The NCAA today announced that the men’s and women’s basketball tournaments were canceled over coronavirus concerns, as well as all remaining winter and spring NCAA championships. That would include the men’s baseball championship tournament, capped by the College World Series at TD Ameritrade Park in Omaha. The College World Series has been played in Omaha since 1950, and it’s a serious economic blow to have the event canceled. From the Omaha World-Herald:
[Omaha Mayor Jean Stothert] said the loss of this year’s event is a “severe blow” to Omaha’s economy, as past studies have put its economic impact on the city at about $70 million. But public health and public safety are the most important things, she said.
The people of CWS Inc., a non-profit organization that supports the event, were floored when the NCAA’s announcement was made Thursday afternoon.
“We’re very disappointed, but we’re supportive of the NCAA’s decision,” said Kathryn Morrissey, executive director of CWS Inc. “It was decided on the health and safety of student-athletes and fans, and we’re supportive of that.”
The NCAA statement announcing the cancellation was short and sweet:
Today, NCAA President Mark Emmert and the Board of Governors canceled the Division I men’s and women’s 2020 basketball tournaments, as well as all remaining winter and spring NCAA championships. This decision is based on the evolving COVID-19 public health threat, our ability to ensure the events do not contribute to spread of the pandemic, and the impracticality of hosting such events at any time during this academic year given ongoing decisions by other entities.

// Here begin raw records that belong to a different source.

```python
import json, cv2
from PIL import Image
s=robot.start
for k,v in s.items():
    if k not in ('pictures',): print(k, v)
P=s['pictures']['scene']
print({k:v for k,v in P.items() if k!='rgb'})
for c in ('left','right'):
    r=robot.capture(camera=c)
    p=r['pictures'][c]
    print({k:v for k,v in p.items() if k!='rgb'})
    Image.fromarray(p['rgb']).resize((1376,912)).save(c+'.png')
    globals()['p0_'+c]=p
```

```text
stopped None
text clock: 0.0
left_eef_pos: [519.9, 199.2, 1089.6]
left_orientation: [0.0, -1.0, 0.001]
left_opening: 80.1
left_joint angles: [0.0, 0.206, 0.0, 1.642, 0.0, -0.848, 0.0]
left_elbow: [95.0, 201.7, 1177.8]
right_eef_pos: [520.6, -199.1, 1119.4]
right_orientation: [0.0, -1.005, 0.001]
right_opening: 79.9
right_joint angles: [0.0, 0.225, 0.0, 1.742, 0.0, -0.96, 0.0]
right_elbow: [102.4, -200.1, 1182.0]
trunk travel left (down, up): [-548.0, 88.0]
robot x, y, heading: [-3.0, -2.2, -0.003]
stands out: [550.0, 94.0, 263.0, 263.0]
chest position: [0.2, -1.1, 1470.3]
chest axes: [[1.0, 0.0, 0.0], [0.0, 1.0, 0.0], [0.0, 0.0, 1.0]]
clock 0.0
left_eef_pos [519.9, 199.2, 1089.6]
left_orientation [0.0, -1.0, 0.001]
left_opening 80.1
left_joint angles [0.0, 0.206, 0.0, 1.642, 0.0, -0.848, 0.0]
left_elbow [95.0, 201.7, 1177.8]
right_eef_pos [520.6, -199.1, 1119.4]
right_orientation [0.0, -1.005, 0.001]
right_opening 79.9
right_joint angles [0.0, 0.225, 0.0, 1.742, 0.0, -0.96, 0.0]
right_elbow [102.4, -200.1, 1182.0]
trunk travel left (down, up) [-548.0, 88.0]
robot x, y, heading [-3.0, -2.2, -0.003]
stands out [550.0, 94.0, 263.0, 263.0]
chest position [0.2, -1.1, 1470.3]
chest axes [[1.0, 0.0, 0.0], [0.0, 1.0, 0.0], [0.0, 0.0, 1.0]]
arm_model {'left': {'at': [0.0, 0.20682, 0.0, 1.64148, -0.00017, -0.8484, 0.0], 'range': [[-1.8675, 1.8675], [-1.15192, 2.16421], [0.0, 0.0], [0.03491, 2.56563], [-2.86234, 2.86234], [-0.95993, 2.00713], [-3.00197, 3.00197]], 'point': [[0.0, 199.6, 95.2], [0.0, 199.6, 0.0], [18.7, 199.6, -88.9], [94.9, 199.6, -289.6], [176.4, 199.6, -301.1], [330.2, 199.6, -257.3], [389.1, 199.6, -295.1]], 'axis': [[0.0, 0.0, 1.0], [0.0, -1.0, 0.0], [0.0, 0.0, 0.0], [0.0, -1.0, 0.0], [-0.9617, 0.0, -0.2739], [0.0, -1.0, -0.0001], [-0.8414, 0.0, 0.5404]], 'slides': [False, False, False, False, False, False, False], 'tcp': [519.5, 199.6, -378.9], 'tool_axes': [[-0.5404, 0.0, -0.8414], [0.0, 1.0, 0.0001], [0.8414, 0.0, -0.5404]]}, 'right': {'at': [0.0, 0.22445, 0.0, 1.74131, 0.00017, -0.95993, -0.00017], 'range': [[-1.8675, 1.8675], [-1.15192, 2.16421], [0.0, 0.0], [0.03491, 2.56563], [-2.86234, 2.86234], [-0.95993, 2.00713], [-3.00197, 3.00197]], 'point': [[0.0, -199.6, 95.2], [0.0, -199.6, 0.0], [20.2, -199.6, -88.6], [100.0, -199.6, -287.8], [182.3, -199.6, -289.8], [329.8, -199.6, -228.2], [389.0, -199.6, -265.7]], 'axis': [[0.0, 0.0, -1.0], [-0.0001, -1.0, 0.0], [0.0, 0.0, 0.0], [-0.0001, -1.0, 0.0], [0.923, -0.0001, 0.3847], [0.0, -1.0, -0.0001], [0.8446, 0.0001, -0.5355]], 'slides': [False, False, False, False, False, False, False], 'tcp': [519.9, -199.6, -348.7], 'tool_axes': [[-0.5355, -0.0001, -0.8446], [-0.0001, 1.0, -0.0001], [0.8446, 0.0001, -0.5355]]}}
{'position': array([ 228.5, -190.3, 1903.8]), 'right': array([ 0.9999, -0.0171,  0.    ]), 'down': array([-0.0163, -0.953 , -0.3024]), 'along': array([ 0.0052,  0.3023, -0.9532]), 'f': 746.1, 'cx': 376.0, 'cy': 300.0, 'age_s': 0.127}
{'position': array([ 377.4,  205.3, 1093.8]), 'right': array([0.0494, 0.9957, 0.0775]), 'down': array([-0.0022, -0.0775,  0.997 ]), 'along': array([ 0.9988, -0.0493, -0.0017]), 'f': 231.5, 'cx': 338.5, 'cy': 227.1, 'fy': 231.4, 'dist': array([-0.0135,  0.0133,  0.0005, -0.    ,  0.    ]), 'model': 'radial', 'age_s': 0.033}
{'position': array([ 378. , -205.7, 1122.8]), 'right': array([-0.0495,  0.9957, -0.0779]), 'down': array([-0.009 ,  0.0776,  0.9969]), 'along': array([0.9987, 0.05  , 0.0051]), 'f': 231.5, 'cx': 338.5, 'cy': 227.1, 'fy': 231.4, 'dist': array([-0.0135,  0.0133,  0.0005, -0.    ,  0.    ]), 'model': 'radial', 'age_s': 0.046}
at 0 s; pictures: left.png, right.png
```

However, in a challenging twist to an amazing situation, the NCAA did not cancel the regular season for college baseball, with conferences planning out their own path. Given that there’s no NCAA championship at the end of the rainbow, some conferences are opting to suspend play for now, while others are totally scrapping spring sports. The Big Ten, for example, canceled all spring sports:
The Big Ten Conference announced today that in addition to the Men’s Basketball Tournament it will be canceling all conference and non-conference competitions through the end of the academic year, including spring sports that compete beyond the academic year, and participation in all NCAA tournaments and competitions. In addition, the Conference has announced a moratorium on all on- and off-campus recruiting activities for the foreseeable future.
The Big Ten Conference will use this time to work with the appropriate medical experts and institutional leadership to determine next steps for moving forward in regard to the COVID-19 pandemic.
The Conference USA and Mountain West Conference, among others, also canceled their 2020 baseball seasons.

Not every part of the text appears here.